Cet ouvrage fait suite à un colloque tenu à Montréal en 2004 et réunit les communications d’une vingtaine d’auteures sur la réception de la notion d’une troisième vague féministe dans le contexte des analyses et des pratiques québécoises. Autour de ce dénominateur commun, les textes remettent en question la pertinence et l’intérêt d’appréhender le féminisme selon cette conceptualisation. Fascinant exercice qui révèle un féminisme québécois en voie de se décentrer du giron des écrits féministes français, pris en flagrant délit de vagabondage théorique, alors que nombre de textes puisent à un ensemble éclaté de sources pour alimenter une réflexion originale. On peut également tirer certaines
conclusions à partir de ce que les textes n’abordent pas : ainsi le rapport historique du féminisme québécois à l’identité nationale et au nationalisme est-il pratiquement absent des préoccupations exprimées par ce collectif d’auteures, bien que les questions de générations, d’identités et de mémoire y soient largement abordées.

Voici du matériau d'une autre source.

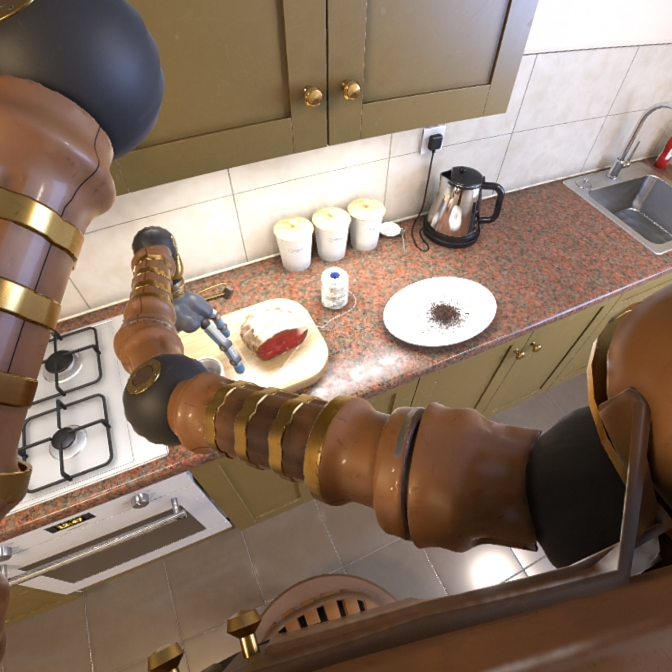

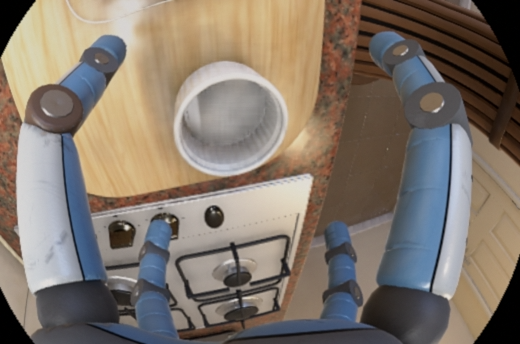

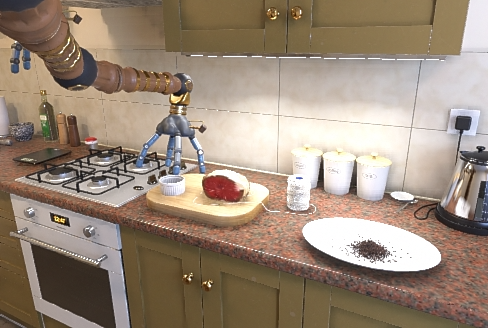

Dans un long texte qui sert d’introduction à l’ouvrage, Maria Nengeh Mensah pose les balises de l’exercice : si les ouvrages et les réflexions en anglais sont prolifiques sur la troisième vague, ce n’est pas le cas des écrits en français. Pourtant, l’expression «troisième vague» suscite aussi des questionnements dans les milieux francophones, questionnements exprimés à travers un ensemble de communications. Celles-ci, malgré leur hétérogénéité, forment un tout cohérent qui donne la couleur des changements en voie de s’opérer au sein des analyses et des pratiques des
féministes de la majorité au Québec. De même,
[…] si nous ne pouvons cerner la troisième vague du féminisme dans un concept définitif, nous pouvons toutefois affirmer qu’elle reste corrélative de certains malaises : face au recul du féminisme dans les valeurs sociétales, face au ressac antiféministe, en réaction aussi à un féminisme qui a mauvaise presse. Et finalement, face aussi aux défis que présente l’élaboration d’un féminisme postvictimaire et multi-identitaire (p. 20).

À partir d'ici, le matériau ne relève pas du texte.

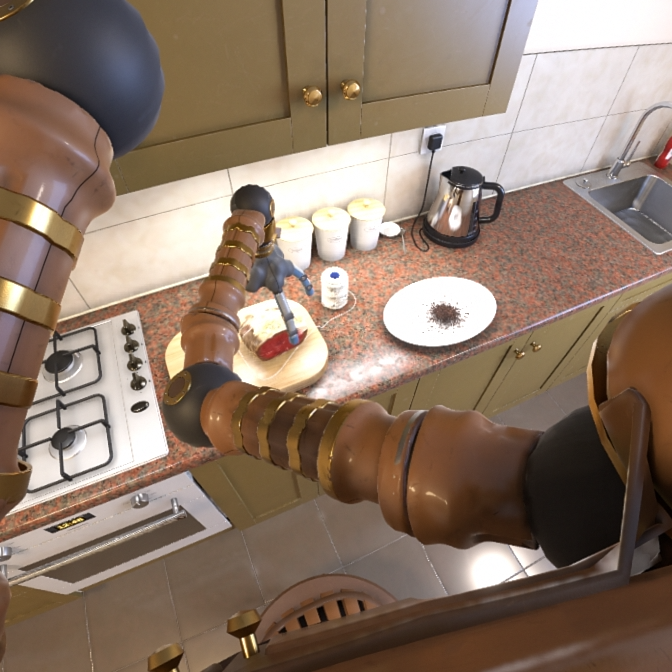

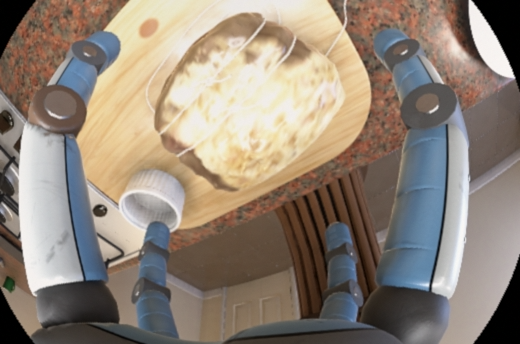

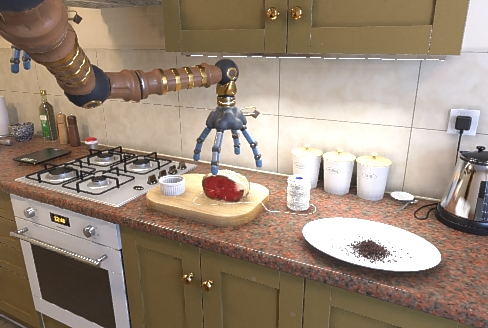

Les seize textes sont regroupés en sept dialogues : «Expressions», «Histoires», «Enjeux queer», «Défis gais», «Corporéités», «Et les hommes?» ainsi que «Rendez-vous». Sont mentionnés tout au long de l’ouvrage les thèmes liés au pouvoir (avec en filigrane la sexualité et les rapports sociaux de sexe), à la mondialisation, aux conflits générationnels, à une réaction brutale (backlash), et à la relation entre la théorie, la pratique et la culture populaire. Certains sujets clandestins (underground) et marginaux par rapport à l’imaginaire d’un certain féminisme québécois qui veut être représentatif de la parole majoritaire sont abordés : nous pensons ici à la communication de Mélina Bernier sur l’artiste Orlan et son théâtre de la chair, ou encore au thème de l’autonomie selon la perspective du mouvement des femmes handicapées, développé dans le texte de Monique Lanoix.
[…]
L’ouvrage Dialogues sur la troisième vague féministe marque un moment important dans la construction d’un corpus théorique propre au féminisme québécois. Il fait état du grand brassage qui remue les a priori sur lesquels s’est construit le féminisme des femmes de la majorité au Québec. Cela en fait une lecture nécessaire pour saisir les enjeux de notre temps.